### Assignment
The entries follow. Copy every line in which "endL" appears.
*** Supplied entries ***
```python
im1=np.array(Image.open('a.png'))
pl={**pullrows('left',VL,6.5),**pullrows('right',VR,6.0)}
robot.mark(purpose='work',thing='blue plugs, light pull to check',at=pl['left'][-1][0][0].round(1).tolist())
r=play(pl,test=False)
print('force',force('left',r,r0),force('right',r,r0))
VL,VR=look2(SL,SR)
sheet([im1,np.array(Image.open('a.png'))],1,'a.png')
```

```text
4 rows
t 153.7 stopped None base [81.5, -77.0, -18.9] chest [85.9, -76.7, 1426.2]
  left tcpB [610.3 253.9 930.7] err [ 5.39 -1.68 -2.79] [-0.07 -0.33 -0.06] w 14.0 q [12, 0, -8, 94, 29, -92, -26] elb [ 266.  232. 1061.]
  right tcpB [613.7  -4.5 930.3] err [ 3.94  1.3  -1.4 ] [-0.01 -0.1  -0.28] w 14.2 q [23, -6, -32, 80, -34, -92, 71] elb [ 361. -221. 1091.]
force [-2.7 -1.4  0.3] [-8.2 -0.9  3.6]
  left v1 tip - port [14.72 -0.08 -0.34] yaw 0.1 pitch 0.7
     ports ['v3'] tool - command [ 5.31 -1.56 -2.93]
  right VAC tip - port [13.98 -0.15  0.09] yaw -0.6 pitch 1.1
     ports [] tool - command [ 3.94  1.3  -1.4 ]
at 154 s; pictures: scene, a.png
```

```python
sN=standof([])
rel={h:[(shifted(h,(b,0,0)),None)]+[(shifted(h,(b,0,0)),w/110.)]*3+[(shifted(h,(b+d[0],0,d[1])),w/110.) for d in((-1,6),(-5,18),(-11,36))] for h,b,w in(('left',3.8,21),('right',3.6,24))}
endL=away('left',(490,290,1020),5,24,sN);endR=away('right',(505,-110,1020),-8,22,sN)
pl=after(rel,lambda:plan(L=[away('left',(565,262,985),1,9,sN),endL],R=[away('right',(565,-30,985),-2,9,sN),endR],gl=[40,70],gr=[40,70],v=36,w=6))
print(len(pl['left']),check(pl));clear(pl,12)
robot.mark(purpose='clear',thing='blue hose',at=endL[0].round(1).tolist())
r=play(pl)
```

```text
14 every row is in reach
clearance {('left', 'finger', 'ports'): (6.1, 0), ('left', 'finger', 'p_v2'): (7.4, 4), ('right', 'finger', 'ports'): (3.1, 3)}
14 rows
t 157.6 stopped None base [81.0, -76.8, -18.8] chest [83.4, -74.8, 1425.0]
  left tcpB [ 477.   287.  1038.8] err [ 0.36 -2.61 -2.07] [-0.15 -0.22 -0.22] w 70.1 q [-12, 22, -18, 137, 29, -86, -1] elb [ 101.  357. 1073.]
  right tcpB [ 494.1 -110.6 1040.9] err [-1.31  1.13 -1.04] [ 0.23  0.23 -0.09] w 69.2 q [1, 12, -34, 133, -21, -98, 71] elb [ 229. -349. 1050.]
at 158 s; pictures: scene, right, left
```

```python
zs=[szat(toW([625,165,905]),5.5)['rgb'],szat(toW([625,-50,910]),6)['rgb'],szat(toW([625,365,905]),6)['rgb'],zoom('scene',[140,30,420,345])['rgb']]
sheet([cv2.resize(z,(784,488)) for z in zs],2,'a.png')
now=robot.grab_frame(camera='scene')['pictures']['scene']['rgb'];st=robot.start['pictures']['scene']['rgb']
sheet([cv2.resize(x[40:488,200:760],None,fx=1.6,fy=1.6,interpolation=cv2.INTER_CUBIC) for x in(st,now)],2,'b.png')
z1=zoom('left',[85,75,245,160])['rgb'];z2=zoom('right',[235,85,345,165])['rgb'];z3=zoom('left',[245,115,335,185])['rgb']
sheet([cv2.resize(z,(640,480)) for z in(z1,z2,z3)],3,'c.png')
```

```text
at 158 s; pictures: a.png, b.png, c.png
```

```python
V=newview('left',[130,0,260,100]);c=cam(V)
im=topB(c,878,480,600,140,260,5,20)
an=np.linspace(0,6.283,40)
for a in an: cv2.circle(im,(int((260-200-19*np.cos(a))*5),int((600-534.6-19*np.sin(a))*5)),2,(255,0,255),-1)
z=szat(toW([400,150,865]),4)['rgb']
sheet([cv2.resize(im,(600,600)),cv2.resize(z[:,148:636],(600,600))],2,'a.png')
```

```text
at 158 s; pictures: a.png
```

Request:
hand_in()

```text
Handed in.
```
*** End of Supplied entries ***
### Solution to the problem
endL=away('left',(490,290,1020),5,24,sN);endR=away('right',(505,-110,1020),-8,22,sN)
pl=after(rel,lambda:plan(L=[away('left',(565,262,985),1,9,sN),endL],R=[away('right',(565,-30,985),-2,9,sN),endR],gl=[40,70],gr=[40,70],v=36,w=6))
robot.mark(purpose='clear',thing='blue hose',at=endL[0].round(1).tolist())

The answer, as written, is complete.